A má notícia vem de um consórcio de pesquisadores: metade
dos bairros do Rio de Janeiro estão ocupados por milícias. Um em cada três moradores
da cidade vive em áreas controladas por essas organizações criminosas. A boa
notícia está nas livrarias. É
"A República das Milícias", do repórter Bruno Paes Manso, com um
retrato da construção dessa ruína social.
Paes Manso mostrou como os justiceiros surgiram até de forma
simpática: "Milícias de PMs expulsam tráfico". Isso em 2005, passaram-se
15 anos e a simpatia é atraída para a notícia de que na semana passada a
polícia do Rio matou 12 milicianos.
Policiais expulsando traficantes de drogas em nome da
benemerência era uma lenda urbana. Logo veio o controle das vans que faziam
transporte ilegal de passageiros. (A Fetranspor, guilda dos empresários que
faziam transportes legal, corrompia parlamentares e governadores.)
É difícil acreditar que Jair Bolsonaro não conhecesse a
cidade em que vivia quando disse, em 2018, que "as milícias tinham plena
aceitação popular, mas depois acabaram se desvirtuando. Passaram a cobrar
gatonet e gás".
Bolsonaro tinha no seu entorno o ex-sargento
Fabrício Queiroz e o ex-capitão Adriano da Nóbrega. Um está preso. O
outro, foragido, foi queimado no interior da Bahia.
Pela lenda urbana 1.0 a milícia vendia segurança, cobrando
de R$ 15 a R$ 60 por família no bairro que protegia. A milícia
"desvirtuada"cobraria pelo gás ou pelo gatonet (cerca de R$ 50). É a
lenda urbana 2.0. Mesmo deixando-se pra lá que cobram entre R$ 30 e R$ 300 dos
comerciantes, em pouco mais de uma década, elas avançaram nos mercados de
regularização de terrenos e de construções ilegais. Privatizam espaços públicos
achacando camelôs e motoristas que estacionam seus carros.
Outra lenda urbana esteve na ideia segundo a qual as
milícias combatiam o tráfico de drogas. Pode ser que isso já tenha acontecido,
mas hoje elas toleram os traficantes ou se aliam a eles. Não é preciso ser um
gênio para perceber que essa fusão é inevitável.
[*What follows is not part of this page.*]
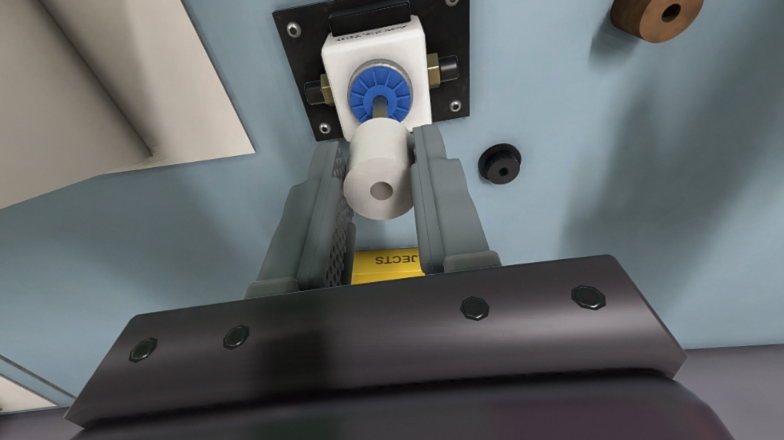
Quando Bolsonaro defendia os milicianos era apenas um
parlamentar federalmente inexpressivo e municipalmente astuto. Hoje é o
presidente da República. No seu estado ajudou a eleger um juiz que
prometia "mirar
na cabecinha" e foi afastado por mau uso do dinheiro da Viúva. O
prefeito da cidade que persegue o apoio do capitão foi apanhado usando o
dinheiro da Viúva para custear uma milícia que constrangia cidadãos
insatisfeitos com a saúde pública.
Bolsonaro, como Wilson Witzel, elegeu-se com um discurso
político de defesa da lei e da ordem. O
governador do Rio perderá a cadeira e deverá batalhar para ficar solto.
Bolsonaro e os generais da reserva que levou para o Planalto estão reciclando
suas agendas moralistas. Para quem falava em segurança e combate à corrupção, a
pesquisa das milícias e o livro de Bruno Paes Manso estão aí para mostrar que
não adianta olhar para o lado.
A menos que se pretenda colocar mais uma lenda urbana na
ciranda, a dos confrontos nos quais morrem os milicianos que expulsavam os
traficantes. Como o tráfico vai bem, obrigado, o que se fez foi colocar na
praça um novo tipo de bandido, o miliciano. Como as milícias são quase sempre
recrutadas na polícia, com a proteção de governantes, seria melhor olhar para
dentro.
Elio Gaspari
Jornalista, autor de cinco volumes sobre a história do
regime militar, entre eles "A Ditadura Encurralada".